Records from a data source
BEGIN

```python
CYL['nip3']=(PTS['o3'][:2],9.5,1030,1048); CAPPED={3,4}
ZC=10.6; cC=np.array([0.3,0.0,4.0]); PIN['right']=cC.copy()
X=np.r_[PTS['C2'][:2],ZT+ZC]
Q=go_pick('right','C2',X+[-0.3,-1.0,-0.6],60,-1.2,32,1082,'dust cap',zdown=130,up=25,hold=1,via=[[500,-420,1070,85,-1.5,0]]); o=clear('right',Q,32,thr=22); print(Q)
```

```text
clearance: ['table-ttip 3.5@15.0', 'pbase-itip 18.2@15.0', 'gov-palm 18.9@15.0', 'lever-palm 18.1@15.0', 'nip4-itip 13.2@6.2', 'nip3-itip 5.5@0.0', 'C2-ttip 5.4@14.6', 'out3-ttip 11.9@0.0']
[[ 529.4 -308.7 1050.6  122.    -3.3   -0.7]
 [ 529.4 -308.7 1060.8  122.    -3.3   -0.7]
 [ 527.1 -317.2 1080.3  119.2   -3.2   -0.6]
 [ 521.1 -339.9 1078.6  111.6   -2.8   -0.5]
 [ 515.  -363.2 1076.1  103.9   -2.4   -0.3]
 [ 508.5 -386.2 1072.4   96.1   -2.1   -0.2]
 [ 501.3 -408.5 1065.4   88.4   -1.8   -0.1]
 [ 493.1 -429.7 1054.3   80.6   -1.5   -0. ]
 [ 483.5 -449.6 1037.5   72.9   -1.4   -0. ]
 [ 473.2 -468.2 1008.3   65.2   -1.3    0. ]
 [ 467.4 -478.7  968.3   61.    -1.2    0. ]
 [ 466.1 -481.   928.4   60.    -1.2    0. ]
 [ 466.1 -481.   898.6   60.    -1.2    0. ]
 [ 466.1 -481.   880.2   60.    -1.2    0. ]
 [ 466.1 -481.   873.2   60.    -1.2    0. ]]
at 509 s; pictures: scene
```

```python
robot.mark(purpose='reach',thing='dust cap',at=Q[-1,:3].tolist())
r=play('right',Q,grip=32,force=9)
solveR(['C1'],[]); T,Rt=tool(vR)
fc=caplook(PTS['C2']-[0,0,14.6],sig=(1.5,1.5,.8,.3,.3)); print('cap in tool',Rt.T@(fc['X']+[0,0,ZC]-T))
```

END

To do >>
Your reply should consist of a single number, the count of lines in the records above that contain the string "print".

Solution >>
2